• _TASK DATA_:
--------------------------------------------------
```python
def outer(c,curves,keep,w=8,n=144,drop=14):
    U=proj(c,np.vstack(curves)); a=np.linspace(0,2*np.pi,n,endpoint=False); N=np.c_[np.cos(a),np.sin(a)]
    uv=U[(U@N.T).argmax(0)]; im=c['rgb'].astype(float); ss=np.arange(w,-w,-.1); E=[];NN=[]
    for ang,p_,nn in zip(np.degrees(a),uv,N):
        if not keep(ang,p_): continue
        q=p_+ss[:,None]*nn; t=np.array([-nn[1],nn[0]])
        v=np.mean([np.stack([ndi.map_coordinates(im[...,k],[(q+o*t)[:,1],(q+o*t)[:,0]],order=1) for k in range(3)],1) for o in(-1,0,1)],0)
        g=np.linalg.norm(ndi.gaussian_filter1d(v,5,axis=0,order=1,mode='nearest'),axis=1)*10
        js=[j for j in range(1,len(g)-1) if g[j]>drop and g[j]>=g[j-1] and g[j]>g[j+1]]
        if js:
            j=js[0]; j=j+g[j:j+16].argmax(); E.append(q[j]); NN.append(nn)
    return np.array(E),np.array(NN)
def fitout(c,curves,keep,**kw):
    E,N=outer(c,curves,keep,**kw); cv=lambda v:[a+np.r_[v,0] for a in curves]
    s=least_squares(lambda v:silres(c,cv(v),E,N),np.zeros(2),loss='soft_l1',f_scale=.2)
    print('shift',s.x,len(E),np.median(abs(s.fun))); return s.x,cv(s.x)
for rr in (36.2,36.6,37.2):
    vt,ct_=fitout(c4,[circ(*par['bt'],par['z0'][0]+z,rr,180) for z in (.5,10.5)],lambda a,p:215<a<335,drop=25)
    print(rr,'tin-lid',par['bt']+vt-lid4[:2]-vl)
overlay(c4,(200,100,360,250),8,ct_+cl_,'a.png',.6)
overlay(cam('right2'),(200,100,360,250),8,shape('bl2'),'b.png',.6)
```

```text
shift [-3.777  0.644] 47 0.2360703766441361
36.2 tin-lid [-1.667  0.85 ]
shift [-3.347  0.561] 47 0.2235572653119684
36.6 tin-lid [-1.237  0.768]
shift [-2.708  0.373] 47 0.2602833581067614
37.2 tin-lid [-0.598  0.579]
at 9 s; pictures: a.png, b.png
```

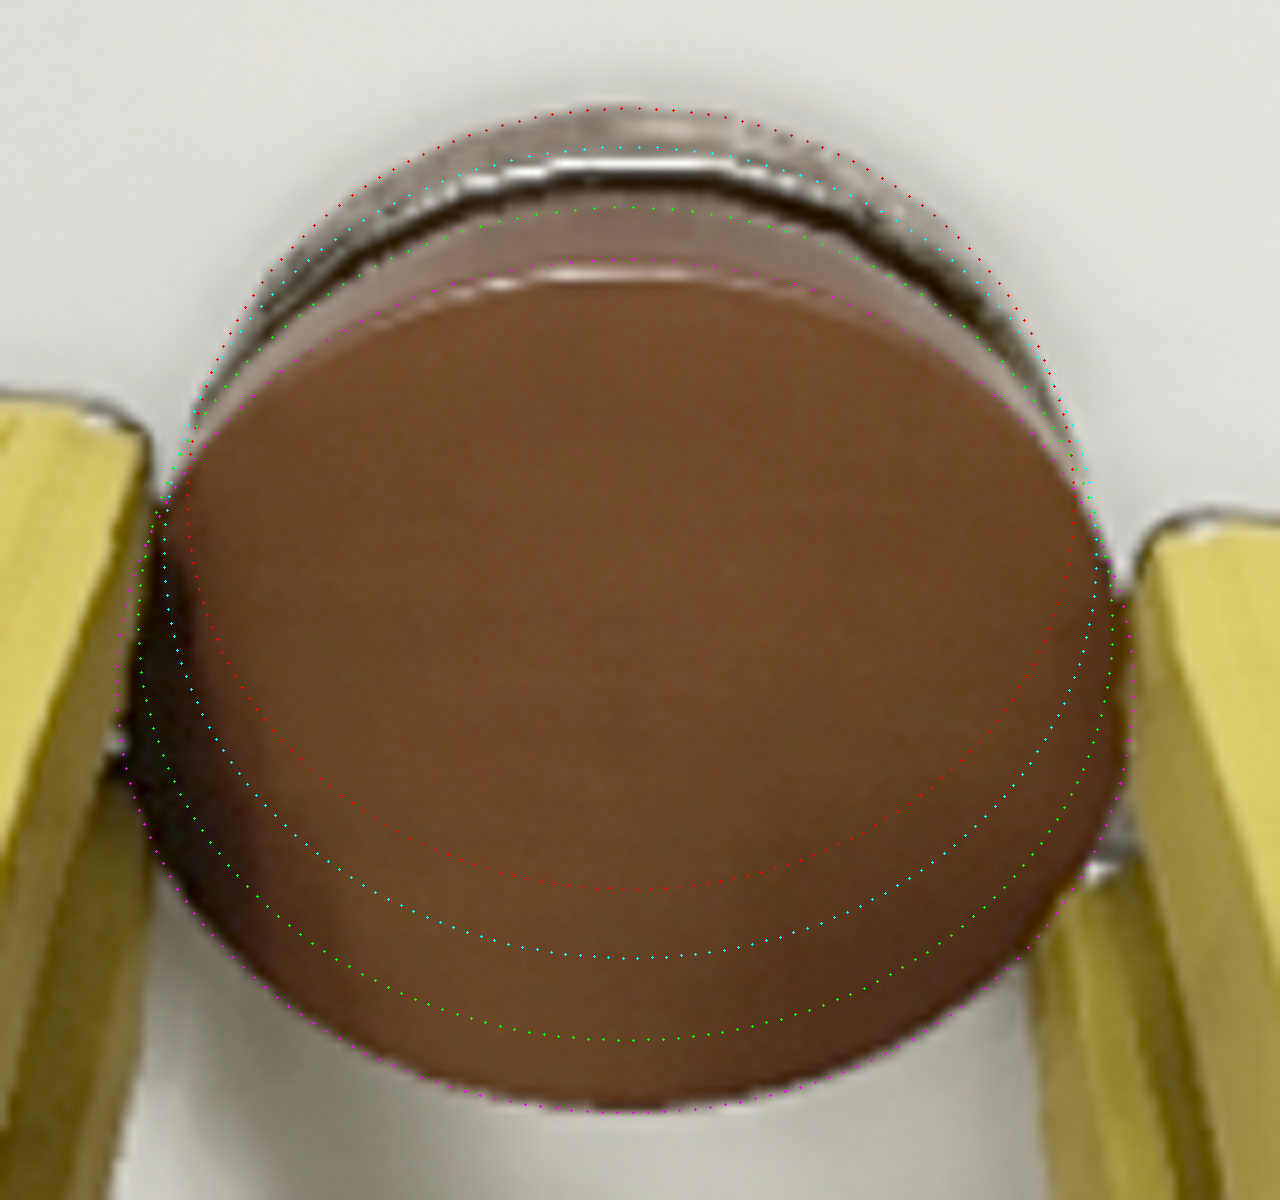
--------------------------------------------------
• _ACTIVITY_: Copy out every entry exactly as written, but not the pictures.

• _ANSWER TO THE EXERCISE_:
```python
def outer(c,curves,keep,w=8,n=144,drop=14):
    U=proj(c,np.vstack(curves)); a=np.linspace(0,2*np.pi,n,endpoint=False); N=np.c_[np.cos(a),np.sin(a)]
    uv=U[(U@N.T).argmax(0)]; im=c['rgb'].astype(float); ss=np.arange(w,-w,-.1); E=[];NN=[]
    for ang,p_,nn in zip(np.degrees(a),uv,N):
        if not keep(ang,p_): continue
        q=p_+ss[:,None]*nn; t=np.array([-nn[1],nn[0]])
        v=np.mean([np.stack([ndi.map_coordinates(im[...,k],[(q+o*t)[:,1],(q+o*t)[:,0]],order=1) for k in range(3)],1) for o in(-1,0,1)],0)
        g=np.linalg.norm(ndi.gaussian_filter1d(v,5,axis=0,order=1,mode='nearest'),axis=1)*10
        js=[j for j in range(1,len(g)-1) if g[j]>drop and g[j]>=g[j-1] and g[j]>g[j+1]]
        if js:
            j=js[0]; j=j+g[j:j+16].argmax(); E.append(q[j]); NN.append(nn)
    return np.array(E),np.array(NN)
def fitout(c,curves,keep,**kw):
    E,N=outer(c,curves,keep,**kw); cv=lambda v:[a+np.r_[v,0] for a in curves]
    s=least_squares(lambda v:silres(c,cv(v),E,N),np.zeros(2),loss='soft_l1',f_scale=.2)
    print('shift',s.x,len(E),np.median(abs(s.fun))); return s.x,cv(s.x)
for rr in (36.2,36.6,37.2):
    vt,ct_=fitout(c4,[circ(*par['bt'],par['z0'][0]+z,rr,180) for z in (.5,10.5)],lambda a,p:215<a<335,drop=25)
    print(rr,'tin-lid',par['bt']+vt-lid4[:2]-vl)
overlay(c4,(200,100,360,250),8,ct_+cl_,'a.png',.6)
overlay(cam('right2'),(200,100,360,250),8,shape('bl2'),'b.png',.6)
```

```text
shift [-3.777  0.644] 47 0.2360703766441361
36.2 tin-lid [-1.667  0.85 ]
shift [-3.347  0.561] 47 0.2235572653119684
36.6 tin-lid [-1.237  0.768]
shift [-2.708  0.373] 47 0.2602833581067614
37.2 tin-lid [-0.598  0.579]
at 9 s; pictures: a.png, b.png
```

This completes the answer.